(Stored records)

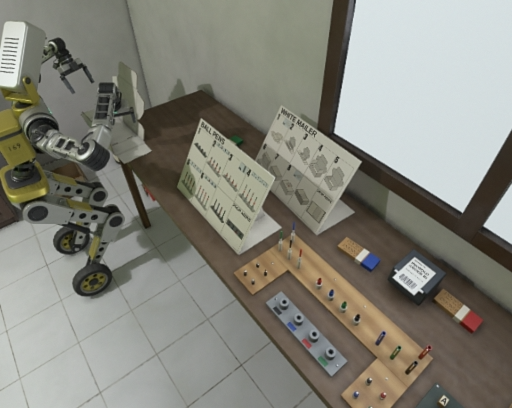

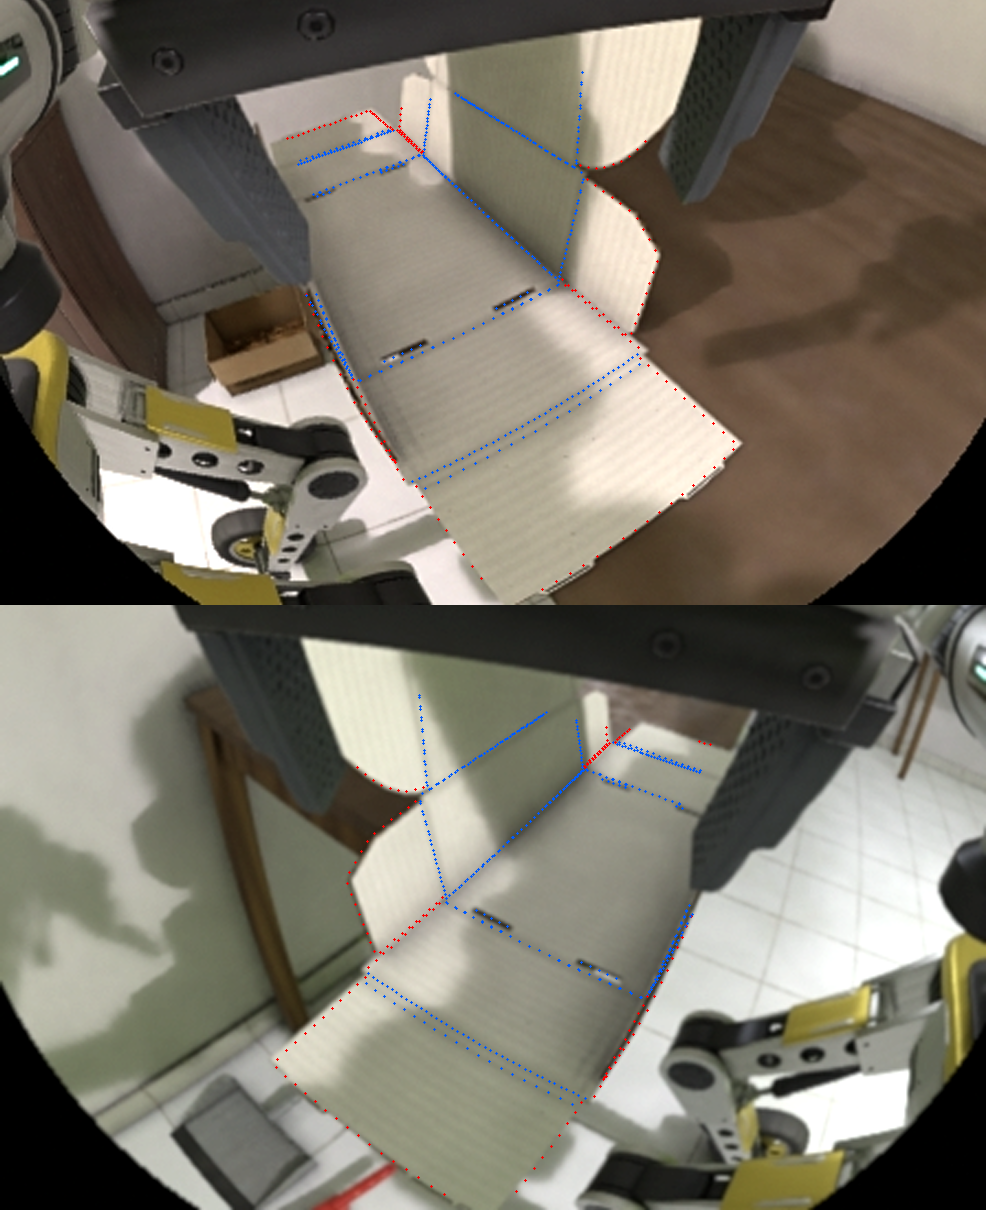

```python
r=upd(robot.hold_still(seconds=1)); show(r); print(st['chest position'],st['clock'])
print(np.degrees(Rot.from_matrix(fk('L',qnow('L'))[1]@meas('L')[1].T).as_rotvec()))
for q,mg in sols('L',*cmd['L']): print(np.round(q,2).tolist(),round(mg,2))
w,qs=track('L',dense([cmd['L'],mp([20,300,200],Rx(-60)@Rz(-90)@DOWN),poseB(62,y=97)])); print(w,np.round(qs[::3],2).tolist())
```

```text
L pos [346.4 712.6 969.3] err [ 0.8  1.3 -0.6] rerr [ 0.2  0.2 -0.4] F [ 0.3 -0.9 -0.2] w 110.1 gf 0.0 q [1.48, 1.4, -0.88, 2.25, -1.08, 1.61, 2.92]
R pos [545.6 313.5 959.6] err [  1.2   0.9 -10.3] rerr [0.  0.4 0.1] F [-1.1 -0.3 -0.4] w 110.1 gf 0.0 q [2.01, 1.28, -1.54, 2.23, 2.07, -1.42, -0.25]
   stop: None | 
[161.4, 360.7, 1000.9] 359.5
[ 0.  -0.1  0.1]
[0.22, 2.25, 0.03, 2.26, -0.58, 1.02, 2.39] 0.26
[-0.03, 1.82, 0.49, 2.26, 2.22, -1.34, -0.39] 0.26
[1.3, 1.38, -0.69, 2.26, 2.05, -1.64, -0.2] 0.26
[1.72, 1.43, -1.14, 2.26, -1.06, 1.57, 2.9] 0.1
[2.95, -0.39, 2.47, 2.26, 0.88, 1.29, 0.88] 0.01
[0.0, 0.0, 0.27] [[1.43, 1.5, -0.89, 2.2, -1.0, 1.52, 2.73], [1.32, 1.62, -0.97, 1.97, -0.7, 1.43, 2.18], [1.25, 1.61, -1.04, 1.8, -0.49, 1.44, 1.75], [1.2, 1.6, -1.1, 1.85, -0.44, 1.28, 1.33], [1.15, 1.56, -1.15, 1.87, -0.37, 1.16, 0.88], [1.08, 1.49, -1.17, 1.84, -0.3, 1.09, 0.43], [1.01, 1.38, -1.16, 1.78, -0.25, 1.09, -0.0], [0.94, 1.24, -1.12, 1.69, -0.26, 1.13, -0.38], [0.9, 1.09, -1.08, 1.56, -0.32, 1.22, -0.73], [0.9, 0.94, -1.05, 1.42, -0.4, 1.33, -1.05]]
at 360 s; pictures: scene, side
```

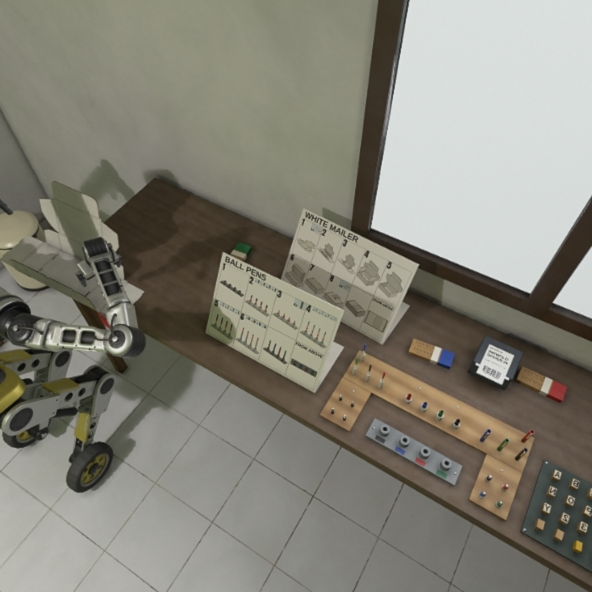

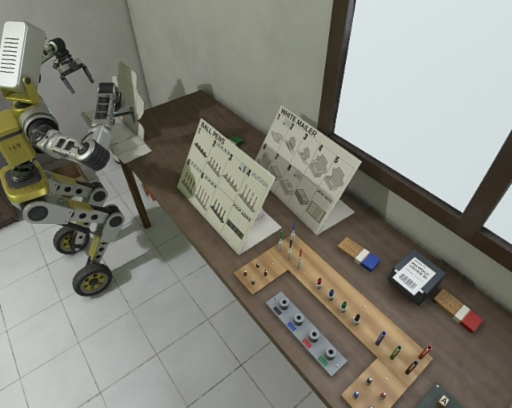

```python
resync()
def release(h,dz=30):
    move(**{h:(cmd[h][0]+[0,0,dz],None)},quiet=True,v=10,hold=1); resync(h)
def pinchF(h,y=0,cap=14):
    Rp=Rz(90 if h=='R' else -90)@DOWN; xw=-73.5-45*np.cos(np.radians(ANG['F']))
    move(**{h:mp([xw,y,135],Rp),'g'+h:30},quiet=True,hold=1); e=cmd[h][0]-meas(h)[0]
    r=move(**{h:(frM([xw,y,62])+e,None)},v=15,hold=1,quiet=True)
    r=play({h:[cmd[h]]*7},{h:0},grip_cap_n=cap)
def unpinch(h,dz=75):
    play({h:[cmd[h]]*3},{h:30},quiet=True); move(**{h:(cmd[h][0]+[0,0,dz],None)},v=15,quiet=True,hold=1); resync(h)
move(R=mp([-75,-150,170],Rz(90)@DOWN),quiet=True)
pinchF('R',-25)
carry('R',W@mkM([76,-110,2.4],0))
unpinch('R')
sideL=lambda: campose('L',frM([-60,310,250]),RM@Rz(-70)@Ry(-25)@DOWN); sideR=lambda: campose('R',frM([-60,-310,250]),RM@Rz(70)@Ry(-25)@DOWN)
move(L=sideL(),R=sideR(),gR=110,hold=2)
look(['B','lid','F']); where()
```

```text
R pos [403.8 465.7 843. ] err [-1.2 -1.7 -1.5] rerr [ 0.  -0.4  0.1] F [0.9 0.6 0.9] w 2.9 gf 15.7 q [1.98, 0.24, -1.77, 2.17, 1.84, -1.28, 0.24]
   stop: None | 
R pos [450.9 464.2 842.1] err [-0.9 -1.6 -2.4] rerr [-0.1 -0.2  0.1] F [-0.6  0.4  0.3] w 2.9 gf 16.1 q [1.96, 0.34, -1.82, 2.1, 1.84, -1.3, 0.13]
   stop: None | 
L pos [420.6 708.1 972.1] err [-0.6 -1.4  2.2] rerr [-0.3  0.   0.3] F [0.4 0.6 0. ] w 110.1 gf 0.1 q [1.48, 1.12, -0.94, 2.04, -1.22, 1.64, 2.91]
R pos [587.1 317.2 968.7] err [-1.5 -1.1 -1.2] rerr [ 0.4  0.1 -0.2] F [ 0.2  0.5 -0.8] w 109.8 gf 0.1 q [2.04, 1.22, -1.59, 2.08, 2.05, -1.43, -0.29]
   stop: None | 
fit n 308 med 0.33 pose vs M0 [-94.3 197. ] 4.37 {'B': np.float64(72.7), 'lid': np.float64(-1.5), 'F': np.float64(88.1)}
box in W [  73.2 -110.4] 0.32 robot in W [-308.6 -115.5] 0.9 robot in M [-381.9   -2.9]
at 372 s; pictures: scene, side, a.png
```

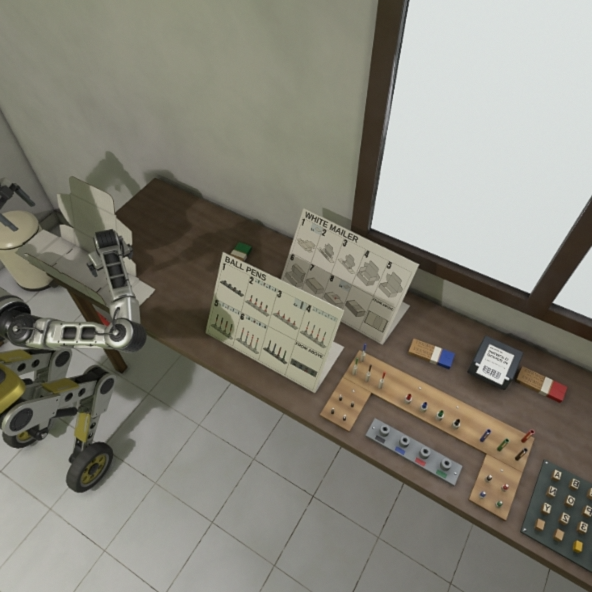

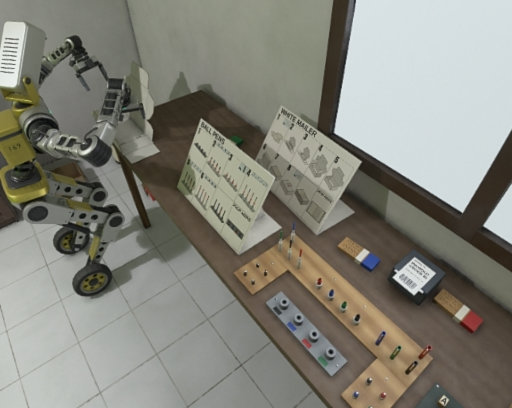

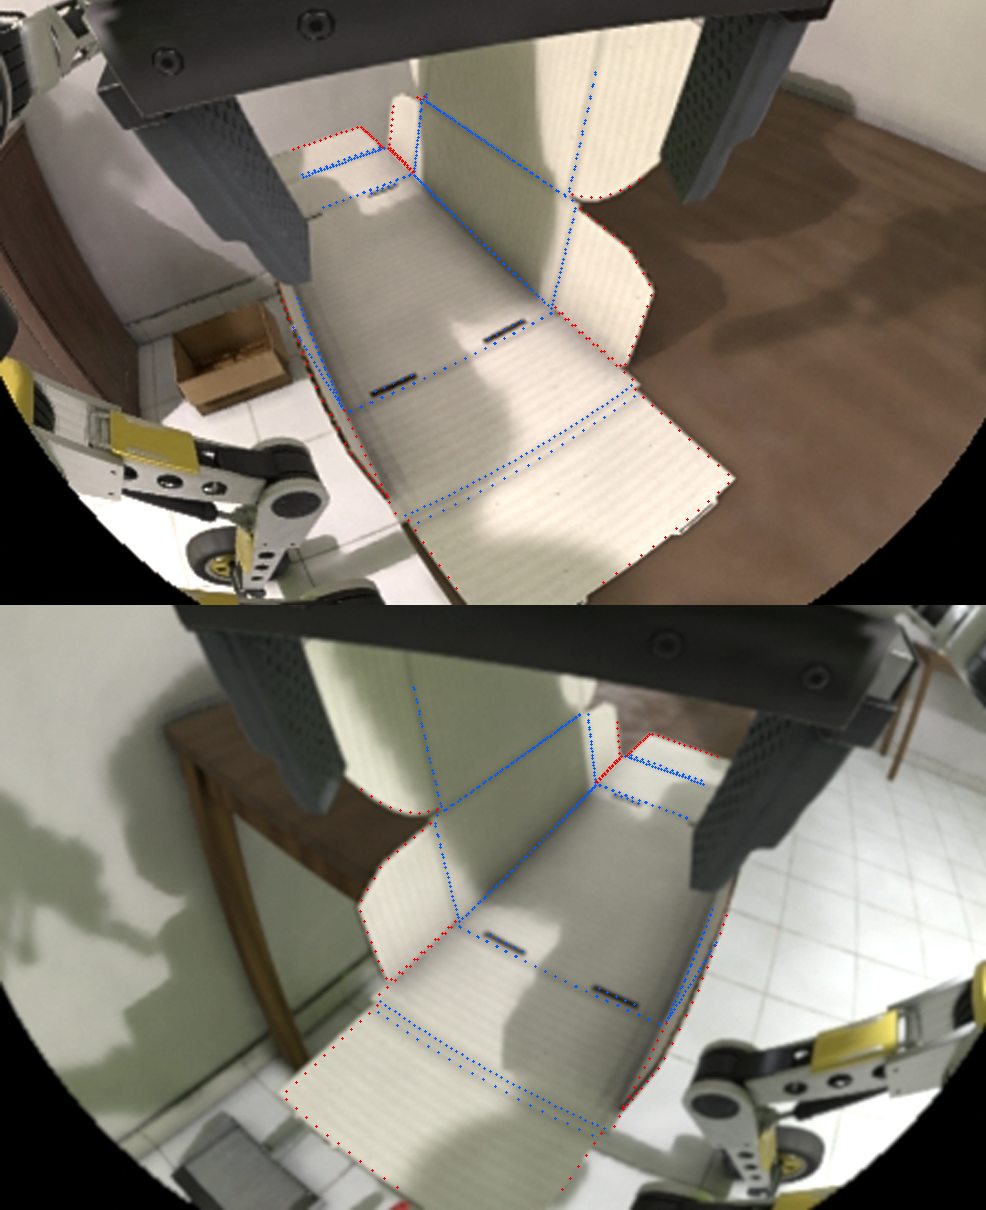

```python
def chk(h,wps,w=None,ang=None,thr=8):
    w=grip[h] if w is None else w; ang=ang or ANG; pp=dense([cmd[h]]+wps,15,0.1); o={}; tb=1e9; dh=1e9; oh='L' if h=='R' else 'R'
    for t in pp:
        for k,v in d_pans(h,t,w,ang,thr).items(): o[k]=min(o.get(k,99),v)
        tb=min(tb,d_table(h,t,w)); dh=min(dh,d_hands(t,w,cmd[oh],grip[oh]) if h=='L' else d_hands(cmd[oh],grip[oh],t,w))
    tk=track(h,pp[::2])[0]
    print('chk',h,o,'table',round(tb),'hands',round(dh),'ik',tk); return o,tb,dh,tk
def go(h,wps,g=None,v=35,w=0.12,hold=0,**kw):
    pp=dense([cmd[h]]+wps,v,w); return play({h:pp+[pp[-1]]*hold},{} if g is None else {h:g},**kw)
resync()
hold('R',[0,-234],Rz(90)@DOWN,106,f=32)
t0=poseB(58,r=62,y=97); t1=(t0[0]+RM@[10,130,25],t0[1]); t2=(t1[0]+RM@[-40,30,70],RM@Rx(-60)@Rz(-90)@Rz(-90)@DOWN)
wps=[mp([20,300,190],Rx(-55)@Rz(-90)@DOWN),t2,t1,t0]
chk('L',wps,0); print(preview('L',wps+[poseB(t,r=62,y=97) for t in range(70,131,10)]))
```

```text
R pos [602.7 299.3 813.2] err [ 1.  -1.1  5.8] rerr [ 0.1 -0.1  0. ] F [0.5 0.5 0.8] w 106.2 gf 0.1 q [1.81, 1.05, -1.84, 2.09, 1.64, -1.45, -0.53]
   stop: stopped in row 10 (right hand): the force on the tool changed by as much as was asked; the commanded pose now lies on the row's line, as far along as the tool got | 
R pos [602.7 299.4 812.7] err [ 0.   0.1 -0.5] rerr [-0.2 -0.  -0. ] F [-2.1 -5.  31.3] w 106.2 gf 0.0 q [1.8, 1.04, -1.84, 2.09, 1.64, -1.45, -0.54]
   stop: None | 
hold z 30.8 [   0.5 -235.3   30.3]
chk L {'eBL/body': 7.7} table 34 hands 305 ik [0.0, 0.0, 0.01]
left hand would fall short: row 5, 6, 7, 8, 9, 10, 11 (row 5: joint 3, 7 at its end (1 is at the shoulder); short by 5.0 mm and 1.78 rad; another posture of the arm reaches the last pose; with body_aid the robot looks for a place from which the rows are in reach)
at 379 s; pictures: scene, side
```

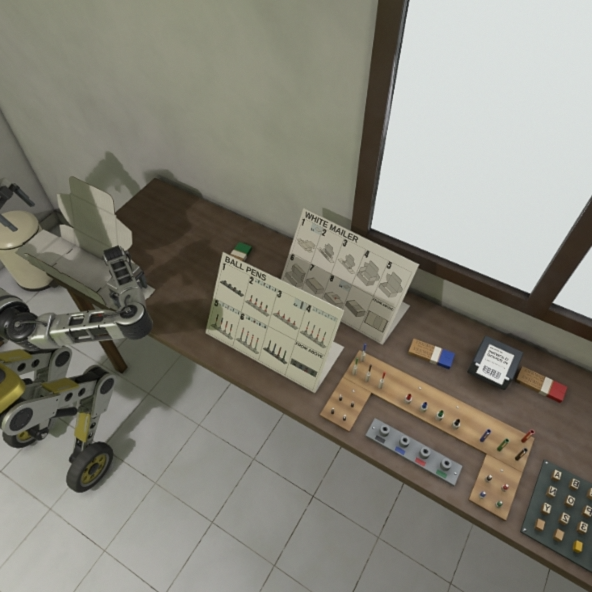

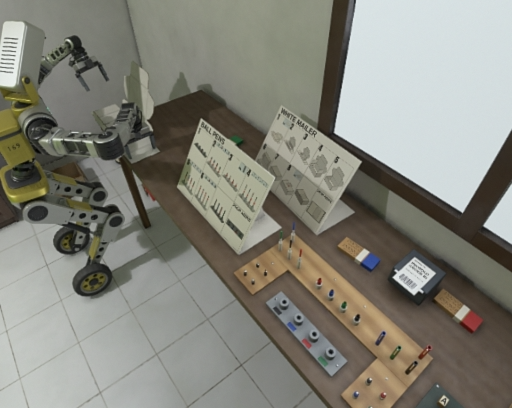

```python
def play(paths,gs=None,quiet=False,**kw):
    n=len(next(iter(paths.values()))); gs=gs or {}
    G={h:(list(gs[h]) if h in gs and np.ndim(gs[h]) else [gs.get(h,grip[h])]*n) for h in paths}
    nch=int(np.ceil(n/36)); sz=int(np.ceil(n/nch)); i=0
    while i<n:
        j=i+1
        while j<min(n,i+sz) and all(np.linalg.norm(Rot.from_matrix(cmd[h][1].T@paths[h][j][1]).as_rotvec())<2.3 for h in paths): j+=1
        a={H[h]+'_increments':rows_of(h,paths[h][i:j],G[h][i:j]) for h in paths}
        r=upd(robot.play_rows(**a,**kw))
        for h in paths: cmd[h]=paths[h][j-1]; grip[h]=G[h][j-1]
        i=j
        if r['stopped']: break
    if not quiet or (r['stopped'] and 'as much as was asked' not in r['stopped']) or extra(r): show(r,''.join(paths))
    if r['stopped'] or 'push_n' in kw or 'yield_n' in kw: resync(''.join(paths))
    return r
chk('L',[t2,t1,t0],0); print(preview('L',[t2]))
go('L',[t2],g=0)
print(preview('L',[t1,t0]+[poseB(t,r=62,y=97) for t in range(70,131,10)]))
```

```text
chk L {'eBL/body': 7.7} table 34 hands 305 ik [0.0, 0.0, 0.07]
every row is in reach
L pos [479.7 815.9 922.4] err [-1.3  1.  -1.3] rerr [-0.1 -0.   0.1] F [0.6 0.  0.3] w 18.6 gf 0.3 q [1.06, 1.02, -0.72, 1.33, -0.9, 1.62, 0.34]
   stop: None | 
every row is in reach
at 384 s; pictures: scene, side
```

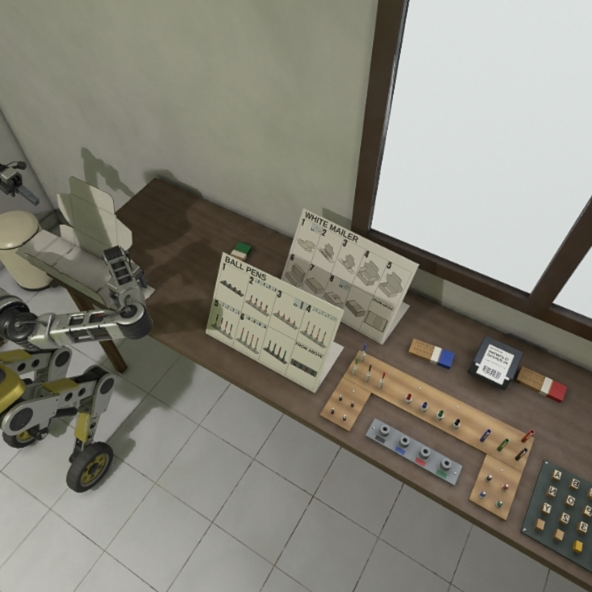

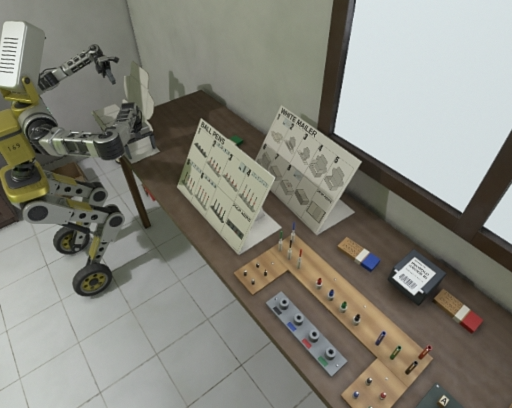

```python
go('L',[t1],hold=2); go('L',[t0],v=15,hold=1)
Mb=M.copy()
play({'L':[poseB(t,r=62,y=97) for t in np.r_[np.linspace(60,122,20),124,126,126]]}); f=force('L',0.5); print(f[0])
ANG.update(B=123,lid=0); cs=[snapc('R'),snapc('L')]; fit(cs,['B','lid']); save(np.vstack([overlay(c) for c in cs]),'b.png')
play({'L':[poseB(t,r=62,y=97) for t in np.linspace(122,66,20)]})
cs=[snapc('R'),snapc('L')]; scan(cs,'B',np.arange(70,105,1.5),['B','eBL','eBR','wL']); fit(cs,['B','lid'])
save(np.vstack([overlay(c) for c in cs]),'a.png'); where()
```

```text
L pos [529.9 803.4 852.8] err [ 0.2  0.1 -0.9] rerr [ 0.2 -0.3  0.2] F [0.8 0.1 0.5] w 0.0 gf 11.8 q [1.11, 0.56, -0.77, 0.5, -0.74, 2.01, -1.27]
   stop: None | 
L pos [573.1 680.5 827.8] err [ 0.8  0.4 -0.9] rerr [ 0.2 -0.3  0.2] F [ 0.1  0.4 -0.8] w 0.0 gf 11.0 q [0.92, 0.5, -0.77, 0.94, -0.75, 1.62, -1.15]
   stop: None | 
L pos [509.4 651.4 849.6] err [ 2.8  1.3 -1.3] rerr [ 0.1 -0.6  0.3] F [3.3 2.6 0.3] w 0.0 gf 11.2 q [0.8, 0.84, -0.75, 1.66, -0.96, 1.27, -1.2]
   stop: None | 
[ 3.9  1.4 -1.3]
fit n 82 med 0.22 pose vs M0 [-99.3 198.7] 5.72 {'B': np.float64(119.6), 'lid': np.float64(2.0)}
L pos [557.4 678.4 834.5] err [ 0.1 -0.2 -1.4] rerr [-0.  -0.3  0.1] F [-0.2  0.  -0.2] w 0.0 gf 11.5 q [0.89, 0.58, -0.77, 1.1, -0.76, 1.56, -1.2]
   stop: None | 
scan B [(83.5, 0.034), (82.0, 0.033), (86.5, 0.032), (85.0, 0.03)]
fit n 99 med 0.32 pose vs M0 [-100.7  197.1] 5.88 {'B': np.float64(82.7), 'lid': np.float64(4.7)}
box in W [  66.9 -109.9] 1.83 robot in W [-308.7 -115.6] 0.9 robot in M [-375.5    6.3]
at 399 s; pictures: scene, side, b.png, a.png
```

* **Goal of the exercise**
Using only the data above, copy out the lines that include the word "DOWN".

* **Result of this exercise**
w,qs=track('L',dense([cmd['L'],mp([20,300,200],Rx(-60)@Rz(-90)@DOWN),poseB(62,y=97)])); print(w,np.round(qs[::3],2).tolist())
    Rp=Rz(90 if h=='R' else -90)@DOWN; xw=-73.5-45*np.cos(np.radians(ANG['F']))
move(R=mp([-75,-150,170],Rz(90)@DOWN),quiet=True)
sideL=lambda: campose('L',frM([-60,310,250]),RM@Rz(-70)@Ry(-25)@DOWN); sideR=lambda: campose('R',frM([-60,-310,250]),RM@Rz(70)@Ry(-25)@DOWN)
hold('R',[0,-234],Rz(90)@DOWN,106,f=32)
t0=poseB(58,r=62,y=97); t1=(t0[0]+RM@[10,130,25],t0[1]); t2=(t1[0]+RM@[-40,30,70],RM@Rx(-60)@Rz(-90)@Rz(-90)@DOWN)
wps=[mp([20,300,190],Rx(-55)@Rz(-90)@DOWN),t2,t1,t0]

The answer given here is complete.